Il avait laissé Tigris pour raccompagner Wein lorsque le prince était reparti vers son point de transit initial afin d’éviter que la nouvelle de leur rencontre clandestine ne s’ébruite.
« Toi, Tigris, et un mystérieux tiers, hein ? On dirait que notre rassemblement va être un sacré spectacle. »
« Vous êtes plutôt détendu, Gruyère », dit Wein en lui jetant un coup d’œil. « Est-ce que vous avez l’intention d’être le vote décisif ? N’oubliez pas que vous faites également partie du Rassemblement des Élus.
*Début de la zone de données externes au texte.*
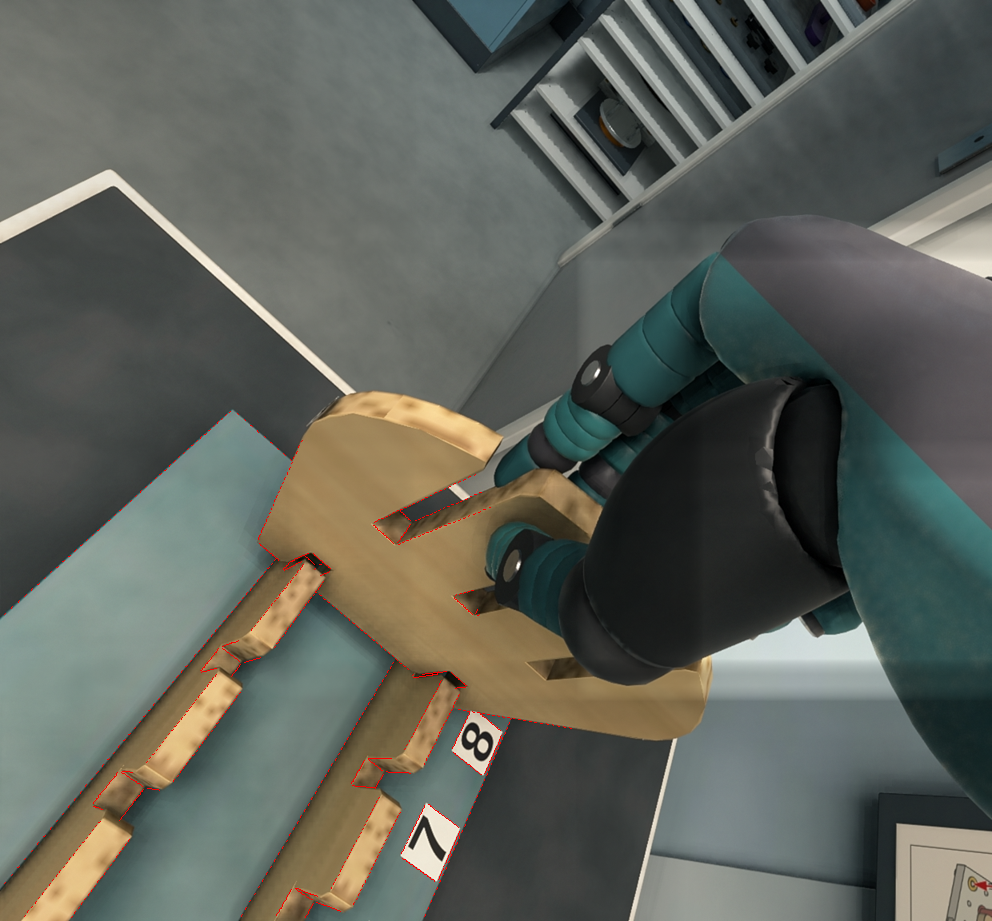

Si vous regardez les autres s’amuser, vous risquez de vous retrouver sur le menu avant même de vous en rendre compte. »
Ces paroles incendiaires accentuèrent le sourire de Gruyère.
« Dans ce monde, les vies les plus gratifiantes s’amusent à se mettre en danger. Et n’oublie pas, Prince Wein. Le jour où je te ferais payer pour mon récent échec est plus tôt que tu ne le penses — . »
C’est ainsi que la réunion se termina de manière pacifique. Le lendemain, les groupes de Wein et de Gruyère se mirent en route pour Lushan, où les bêtes attendaient devant eux, pensant à leur querelle secrète.